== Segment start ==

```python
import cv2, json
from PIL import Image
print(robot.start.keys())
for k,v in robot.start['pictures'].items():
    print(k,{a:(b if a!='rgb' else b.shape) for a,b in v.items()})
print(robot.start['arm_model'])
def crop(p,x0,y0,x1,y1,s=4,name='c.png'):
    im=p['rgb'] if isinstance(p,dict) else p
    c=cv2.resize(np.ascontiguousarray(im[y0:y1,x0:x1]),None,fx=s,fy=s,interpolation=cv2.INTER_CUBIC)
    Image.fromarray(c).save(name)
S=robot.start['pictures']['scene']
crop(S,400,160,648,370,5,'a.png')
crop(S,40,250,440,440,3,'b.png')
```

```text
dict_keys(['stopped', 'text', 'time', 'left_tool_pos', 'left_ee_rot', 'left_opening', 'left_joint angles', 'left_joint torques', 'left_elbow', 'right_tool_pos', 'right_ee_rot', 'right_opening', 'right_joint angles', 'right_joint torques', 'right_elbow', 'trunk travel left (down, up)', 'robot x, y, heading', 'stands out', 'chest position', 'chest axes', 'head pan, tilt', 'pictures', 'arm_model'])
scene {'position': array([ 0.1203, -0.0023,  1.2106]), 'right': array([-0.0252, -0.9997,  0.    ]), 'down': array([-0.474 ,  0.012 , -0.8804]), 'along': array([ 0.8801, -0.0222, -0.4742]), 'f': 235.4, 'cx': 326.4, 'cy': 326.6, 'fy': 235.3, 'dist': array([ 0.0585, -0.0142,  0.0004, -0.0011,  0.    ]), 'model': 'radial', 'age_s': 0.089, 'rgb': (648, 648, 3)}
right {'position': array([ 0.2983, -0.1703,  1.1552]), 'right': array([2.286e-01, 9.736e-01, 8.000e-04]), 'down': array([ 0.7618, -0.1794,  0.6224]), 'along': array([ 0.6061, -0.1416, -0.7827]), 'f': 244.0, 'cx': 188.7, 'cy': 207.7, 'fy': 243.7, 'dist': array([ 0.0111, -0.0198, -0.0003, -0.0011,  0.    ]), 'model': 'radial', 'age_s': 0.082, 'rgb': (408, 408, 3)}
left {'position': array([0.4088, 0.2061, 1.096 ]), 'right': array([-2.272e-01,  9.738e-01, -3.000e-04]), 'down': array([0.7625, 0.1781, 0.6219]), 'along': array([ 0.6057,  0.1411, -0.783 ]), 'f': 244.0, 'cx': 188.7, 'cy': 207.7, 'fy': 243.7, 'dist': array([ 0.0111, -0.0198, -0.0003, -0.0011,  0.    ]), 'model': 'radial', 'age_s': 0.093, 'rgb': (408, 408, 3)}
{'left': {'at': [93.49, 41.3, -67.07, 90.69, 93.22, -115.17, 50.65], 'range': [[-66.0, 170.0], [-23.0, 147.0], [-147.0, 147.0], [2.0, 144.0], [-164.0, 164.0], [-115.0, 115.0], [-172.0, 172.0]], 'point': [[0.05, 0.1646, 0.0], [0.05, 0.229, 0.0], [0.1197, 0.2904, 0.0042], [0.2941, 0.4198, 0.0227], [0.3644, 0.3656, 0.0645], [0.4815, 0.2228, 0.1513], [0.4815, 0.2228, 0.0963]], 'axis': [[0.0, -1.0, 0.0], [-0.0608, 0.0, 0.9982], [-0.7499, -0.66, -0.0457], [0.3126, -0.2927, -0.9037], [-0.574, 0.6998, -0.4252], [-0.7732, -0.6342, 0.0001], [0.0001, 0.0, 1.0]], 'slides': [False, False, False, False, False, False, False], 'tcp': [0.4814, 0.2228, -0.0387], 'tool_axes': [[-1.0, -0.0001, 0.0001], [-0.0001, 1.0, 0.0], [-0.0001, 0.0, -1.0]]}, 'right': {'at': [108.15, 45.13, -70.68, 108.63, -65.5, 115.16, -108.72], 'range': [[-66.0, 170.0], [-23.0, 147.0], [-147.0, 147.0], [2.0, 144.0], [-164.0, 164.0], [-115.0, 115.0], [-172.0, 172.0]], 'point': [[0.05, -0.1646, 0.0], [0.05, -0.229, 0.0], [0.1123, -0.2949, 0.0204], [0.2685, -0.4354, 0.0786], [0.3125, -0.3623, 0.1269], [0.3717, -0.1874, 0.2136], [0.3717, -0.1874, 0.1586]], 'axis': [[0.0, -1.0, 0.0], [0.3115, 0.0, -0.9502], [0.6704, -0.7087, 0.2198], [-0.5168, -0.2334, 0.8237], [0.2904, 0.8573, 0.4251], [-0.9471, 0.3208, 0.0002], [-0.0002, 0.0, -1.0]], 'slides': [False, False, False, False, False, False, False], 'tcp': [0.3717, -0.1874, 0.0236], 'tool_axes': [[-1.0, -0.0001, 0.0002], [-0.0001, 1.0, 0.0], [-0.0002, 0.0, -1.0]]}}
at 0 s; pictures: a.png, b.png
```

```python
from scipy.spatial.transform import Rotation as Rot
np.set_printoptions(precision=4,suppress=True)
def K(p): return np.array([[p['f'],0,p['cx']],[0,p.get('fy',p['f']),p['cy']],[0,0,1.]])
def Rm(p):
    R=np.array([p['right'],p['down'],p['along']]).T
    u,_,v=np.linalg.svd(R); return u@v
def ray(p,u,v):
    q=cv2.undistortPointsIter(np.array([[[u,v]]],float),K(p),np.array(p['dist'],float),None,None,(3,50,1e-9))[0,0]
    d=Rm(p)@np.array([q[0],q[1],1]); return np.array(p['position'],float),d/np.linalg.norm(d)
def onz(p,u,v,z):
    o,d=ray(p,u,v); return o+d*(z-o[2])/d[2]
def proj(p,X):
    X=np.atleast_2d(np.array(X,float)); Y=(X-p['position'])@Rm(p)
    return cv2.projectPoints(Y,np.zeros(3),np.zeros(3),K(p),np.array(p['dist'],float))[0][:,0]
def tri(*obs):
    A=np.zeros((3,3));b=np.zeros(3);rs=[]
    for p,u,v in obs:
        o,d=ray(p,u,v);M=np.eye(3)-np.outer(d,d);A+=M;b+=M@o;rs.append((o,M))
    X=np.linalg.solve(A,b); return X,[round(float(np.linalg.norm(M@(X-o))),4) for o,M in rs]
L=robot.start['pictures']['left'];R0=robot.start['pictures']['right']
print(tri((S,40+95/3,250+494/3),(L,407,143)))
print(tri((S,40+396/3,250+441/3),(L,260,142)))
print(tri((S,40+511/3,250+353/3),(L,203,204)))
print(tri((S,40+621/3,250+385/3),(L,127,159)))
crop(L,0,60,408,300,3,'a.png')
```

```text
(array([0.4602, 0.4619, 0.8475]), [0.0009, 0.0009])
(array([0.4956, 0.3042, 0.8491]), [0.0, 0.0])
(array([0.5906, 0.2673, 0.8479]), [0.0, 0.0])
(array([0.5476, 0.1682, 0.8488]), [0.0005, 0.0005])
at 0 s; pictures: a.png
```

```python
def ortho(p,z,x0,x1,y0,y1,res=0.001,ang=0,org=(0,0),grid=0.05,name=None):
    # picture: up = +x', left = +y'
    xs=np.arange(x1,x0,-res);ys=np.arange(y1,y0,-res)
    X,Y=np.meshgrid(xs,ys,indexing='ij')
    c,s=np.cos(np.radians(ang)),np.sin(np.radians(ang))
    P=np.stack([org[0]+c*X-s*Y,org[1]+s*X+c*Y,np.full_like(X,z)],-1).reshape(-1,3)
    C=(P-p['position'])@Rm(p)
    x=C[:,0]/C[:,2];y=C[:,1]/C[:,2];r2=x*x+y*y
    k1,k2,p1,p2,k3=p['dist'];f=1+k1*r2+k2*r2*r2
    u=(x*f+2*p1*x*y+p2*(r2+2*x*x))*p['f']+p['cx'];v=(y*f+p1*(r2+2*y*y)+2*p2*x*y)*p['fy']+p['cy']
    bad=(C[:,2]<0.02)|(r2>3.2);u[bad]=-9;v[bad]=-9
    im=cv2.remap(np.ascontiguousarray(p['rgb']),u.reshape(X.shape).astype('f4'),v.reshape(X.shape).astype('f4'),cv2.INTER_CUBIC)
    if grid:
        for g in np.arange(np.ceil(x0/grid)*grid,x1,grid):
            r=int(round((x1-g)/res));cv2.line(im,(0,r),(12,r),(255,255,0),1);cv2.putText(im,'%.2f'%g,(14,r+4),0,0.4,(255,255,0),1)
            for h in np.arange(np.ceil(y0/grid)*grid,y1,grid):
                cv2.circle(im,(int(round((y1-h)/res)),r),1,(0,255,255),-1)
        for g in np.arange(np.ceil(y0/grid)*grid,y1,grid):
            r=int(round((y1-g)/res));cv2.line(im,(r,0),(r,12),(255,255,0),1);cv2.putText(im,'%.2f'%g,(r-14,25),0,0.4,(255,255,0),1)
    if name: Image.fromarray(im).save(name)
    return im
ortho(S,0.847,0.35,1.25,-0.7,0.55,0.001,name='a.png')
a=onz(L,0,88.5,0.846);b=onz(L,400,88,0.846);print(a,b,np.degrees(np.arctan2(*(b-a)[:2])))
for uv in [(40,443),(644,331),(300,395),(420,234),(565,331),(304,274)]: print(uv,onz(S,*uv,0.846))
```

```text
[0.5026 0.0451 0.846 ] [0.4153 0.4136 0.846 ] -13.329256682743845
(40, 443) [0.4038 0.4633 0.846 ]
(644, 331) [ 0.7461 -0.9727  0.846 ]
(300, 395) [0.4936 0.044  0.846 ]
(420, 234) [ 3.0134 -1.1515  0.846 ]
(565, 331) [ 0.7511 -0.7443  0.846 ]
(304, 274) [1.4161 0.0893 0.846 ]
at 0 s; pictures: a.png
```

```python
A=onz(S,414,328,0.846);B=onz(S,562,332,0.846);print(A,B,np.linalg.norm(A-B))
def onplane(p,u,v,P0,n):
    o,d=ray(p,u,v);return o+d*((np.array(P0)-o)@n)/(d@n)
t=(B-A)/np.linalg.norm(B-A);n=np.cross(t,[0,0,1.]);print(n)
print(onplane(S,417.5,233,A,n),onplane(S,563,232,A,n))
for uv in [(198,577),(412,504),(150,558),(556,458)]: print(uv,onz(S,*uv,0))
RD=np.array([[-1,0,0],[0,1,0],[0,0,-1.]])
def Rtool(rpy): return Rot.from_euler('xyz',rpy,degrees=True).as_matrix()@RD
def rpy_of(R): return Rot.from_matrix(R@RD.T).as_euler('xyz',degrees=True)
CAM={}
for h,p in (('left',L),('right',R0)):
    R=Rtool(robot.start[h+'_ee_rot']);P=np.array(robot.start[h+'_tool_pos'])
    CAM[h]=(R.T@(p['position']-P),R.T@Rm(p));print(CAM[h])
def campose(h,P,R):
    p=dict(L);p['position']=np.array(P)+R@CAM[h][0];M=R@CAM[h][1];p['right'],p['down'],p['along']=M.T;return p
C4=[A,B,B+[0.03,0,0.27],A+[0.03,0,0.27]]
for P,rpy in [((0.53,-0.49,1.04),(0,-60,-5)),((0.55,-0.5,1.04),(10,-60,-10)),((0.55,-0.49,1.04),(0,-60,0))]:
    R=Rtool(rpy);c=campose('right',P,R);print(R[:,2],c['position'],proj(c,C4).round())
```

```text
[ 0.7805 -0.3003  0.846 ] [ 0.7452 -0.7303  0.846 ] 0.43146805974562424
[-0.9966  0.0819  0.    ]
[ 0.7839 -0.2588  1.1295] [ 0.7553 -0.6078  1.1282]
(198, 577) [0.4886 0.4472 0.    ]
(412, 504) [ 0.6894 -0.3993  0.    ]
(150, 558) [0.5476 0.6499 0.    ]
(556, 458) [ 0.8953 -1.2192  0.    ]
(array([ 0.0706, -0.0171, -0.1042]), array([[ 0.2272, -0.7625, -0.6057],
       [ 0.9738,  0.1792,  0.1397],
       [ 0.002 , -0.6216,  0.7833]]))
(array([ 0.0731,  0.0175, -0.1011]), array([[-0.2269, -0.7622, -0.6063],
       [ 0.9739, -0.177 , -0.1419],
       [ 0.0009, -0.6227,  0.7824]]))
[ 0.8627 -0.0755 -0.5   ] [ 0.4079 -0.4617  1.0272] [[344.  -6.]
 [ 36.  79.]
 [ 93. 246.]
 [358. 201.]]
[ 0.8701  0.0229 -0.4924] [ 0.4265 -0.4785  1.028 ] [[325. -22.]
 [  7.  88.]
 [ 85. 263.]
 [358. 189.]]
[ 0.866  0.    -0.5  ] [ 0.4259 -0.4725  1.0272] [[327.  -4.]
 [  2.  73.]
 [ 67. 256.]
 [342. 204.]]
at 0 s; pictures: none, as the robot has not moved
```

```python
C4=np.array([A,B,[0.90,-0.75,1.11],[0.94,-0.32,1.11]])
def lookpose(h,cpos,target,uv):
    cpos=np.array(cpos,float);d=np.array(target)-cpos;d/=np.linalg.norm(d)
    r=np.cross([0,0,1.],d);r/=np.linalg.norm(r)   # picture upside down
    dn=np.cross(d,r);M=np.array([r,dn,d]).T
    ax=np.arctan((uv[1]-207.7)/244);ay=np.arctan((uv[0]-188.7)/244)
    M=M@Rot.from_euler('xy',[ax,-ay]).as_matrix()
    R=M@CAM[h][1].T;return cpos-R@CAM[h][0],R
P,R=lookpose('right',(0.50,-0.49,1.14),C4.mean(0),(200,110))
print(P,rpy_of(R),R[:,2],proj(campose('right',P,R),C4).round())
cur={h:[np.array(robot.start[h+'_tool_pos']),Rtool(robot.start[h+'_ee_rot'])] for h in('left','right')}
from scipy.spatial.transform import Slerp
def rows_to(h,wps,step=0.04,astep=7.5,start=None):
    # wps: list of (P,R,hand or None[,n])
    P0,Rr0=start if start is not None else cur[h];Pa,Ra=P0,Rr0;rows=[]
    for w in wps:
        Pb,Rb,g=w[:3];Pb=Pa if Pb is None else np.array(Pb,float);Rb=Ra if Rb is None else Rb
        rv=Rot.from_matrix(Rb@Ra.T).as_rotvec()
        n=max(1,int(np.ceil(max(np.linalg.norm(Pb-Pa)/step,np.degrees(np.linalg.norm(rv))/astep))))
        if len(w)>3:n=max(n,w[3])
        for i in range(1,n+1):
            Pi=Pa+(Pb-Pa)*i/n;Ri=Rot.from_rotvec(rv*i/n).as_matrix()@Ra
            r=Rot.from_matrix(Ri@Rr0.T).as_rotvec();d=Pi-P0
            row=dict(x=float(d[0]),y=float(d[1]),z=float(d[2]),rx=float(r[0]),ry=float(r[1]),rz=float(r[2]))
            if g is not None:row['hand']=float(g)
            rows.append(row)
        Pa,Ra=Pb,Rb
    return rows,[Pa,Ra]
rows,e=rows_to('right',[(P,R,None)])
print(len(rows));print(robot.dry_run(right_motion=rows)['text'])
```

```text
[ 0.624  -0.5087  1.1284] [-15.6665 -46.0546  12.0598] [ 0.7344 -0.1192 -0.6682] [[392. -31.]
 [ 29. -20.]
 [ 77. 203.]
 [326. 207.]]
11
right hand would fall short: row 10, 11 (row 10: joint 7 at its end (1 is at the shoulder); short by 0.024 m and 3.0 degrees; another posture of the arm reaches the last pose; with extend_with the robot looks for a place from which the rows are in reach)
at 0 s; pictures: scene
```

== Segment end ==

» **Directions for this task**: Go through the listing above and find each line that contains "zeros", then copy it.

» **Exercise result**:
    return cv2.projectPoints(Y,np.zeros(3),np.zeros(3),K(p),np.array(p['dist'],float))[0][:,0]
    A=np.zeros((3,3));b=np.zeros(3);rs=[]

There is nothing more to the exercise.